15. In questo contesto, l’art. 360 c.p.c., n. 5 nuovo testo introduce nell’ordinamento un vizio specifico che concerne l’omesso esame di un fatto storico, principale o secondario, la cui esistenza risulti dal testo della sentenza o dagli atti processuali, che abbia costituito oggetto di discussione tra le parti e abbia carattere decisivo (vale a dire che se esaminato avrebbe determinato un esito diverso della controversia).

16. Tanto comporta (cfr. Cass. Sez. Un., 19881/2014) che l’omesso esame di elementi istruttori non integra di per sè vizio di omesso esame di un fatto decisivo, se il fatto storico rilevante in causa sia stato comunque preso in considerazione dal giudice, benchè la sentenza non abbia dato conto di tutte le risultanze probatorie; mentre in ogni caso, la parte ricorrente dovrà indicare – nel rigoroso rispetto delle previsioni di cui all’art. 366 c.p.c., comma 1, n. 6 e art. 369 c.p.c., comma 2, n. 4 – il “fatto storico”, il cui esame sia stato omesso, il “dato”, testuale o extratestuale, da cui ne risulti l’esistenza, il “come” e il “quando” (nel quadro processuale) tale fatto sia stato oggetto di discussione tra le parti, e la “decisività” del fatto stesso.
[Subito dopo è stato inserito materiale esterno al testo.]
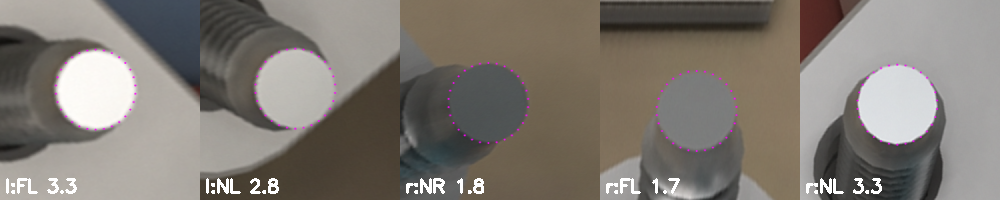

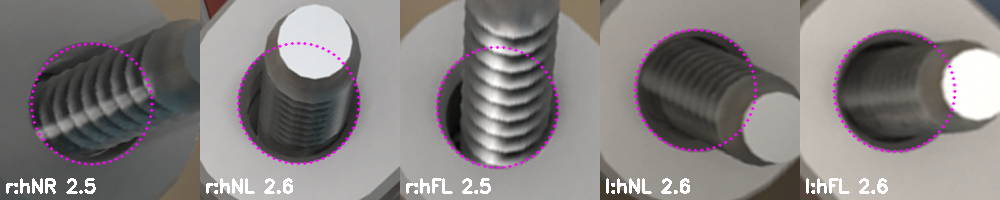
17. Ne consegue che la ricostruzione del fatto operata dai giudici del merito è ormai sindacabile in sede di legittimità soltanto ove la motivazione al riguardo sia affetta da vizi giuridici, oppure se manchi del tutto, oppure se sia articolata su espressioni od argomenti tra loro manifestamente ed immediatamente inconciliabili, oppure perplessi, oppure obiettivamente incomprensibili.
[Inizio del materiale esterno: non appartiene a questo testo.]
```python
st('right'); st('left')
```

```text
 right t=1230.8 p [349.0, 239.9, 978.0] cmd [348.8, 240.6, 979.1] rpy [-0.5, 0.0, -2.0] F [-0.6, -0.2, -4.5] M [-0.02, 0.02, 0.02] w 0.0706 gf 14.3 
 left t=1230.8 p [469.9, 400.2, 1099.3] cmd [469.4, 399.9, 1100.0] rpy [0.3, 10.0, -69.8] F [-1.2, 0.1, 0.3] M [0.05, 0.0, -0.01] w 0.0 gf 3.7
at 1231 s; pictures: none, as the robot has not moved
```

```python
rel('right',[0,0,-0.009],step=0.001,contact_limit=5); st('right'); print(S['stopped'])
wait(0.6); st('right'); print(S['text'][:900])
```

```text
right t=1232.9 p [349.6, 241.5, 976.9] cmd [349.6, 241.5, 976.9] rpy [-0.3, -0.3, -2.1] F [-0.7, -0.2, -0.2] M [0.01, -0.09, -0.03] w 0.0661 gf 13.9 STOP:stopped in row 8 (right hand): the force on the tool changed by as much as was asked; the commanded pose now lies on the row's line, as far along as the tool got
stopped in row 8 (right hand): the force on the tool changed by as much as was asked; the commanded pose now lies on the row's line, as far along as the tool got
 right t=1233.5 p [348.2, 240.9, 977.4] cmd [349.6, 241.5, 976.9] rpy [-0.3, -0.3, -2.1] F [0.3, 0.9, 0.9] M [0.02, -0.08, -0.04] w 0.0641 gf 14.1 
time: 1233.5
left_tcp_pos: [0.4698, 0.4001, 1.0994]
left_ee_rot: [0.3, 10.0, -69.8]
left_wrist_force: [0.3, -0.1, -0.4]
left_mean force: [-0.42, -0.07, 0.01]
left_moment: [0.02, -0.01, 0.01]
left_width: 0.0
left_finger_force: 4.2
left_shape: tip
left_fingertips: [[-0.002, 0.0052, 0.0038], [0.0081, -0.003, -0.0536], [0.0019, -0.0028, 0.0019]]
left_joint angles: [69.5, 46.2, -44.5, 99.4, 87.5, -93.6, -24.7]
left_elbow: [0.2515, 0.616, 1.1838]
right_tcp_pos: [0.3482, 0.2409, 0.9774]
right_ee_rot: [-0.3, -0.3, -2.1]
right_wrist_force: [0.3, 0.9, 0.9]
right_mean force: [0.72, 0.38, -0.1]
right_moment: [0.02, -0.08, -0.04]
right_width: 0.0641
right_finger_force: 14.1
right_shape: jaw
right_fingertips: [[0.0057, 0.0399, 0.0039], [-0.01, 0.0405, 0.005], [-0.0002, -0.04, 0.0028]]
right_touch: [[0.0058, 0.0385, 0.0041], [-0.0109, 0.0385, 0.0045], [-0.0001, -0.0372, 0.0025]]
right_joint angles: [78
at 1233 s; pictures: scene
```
18. In definitiva, il ricorso deve dichiararsi inammissibile.

19. Le spese di lite, liquidate come in dispositivo, seguono la soccombenza.
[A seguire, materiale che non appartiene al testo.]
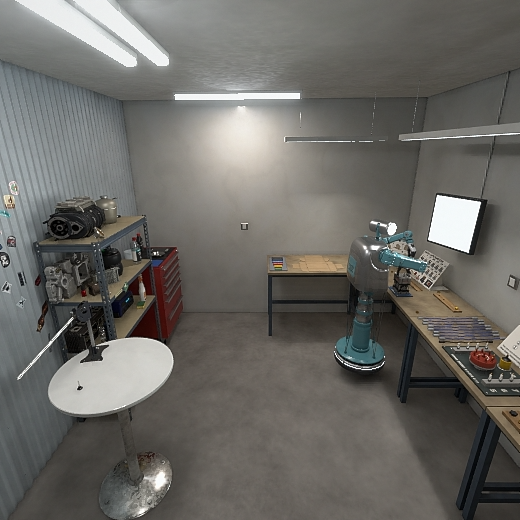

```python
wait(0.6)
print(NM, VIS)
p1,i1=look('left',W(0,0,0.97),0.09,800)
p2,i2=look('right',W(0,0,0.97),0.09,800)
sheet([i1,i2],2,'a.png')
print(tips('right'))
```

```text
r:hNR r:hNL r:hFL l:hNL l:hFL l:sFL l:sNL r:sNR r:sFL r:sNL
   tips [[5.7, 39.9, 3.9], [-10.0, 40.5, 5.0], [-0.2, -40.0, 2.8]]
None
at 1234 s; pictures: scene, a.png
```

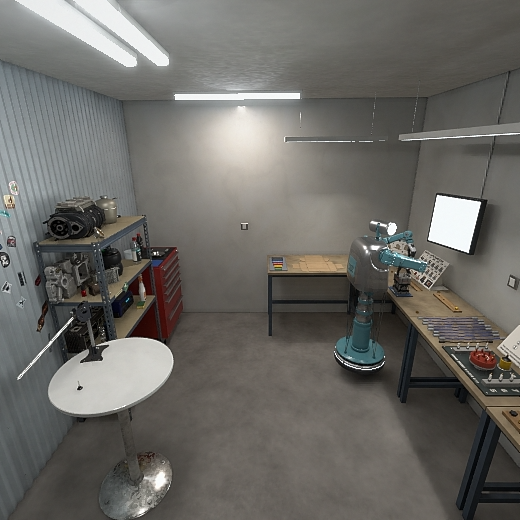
20. La circostanza che il ricorso sia stato proposto in tempo posteriore al 30 gennaio 2013 impone di dar atto dell’applicabilità del D.P.R. n. 115 del 2002, art. 13, comma 1-quater, nel testo introdotto dalla L. n. 228 del 2012, art. 1, comma 17 (sulla ratio della disposizione si rinvia a Cass. Sez. Un. 22035/2014 e alle numerose successive conformi).

21. Essendo il ricorso in questione (avente natura chiaramente impugnatoria) da dichiararsi inammissibile, deve provvedersi in conformità.

PQM

La Corte dichiara inammissibile il ricorso e condanna la ricorrente al pagamento delle spese del presente giudizio di legittimità, liquidate in Euro 100,00 per esborsi, Euro 3.000,00 per compensi professionali, oltre accessori come per legge, nonchè al rimborso delle spese generali in misura del 15%. Ai sensi del D.P.R. n. 115 del 2002, art. 13, comma 1 quater, dà atto della sussistenza dei presupposti per il versamento da parte della ricorrente dell’ulteriore importo a titolo di contributo unificato pari a quello dovuto per il ricorso a norma dello stesso art. 13, comma 1 bis.

Così deciso in Roma, il 6 luglio 2016.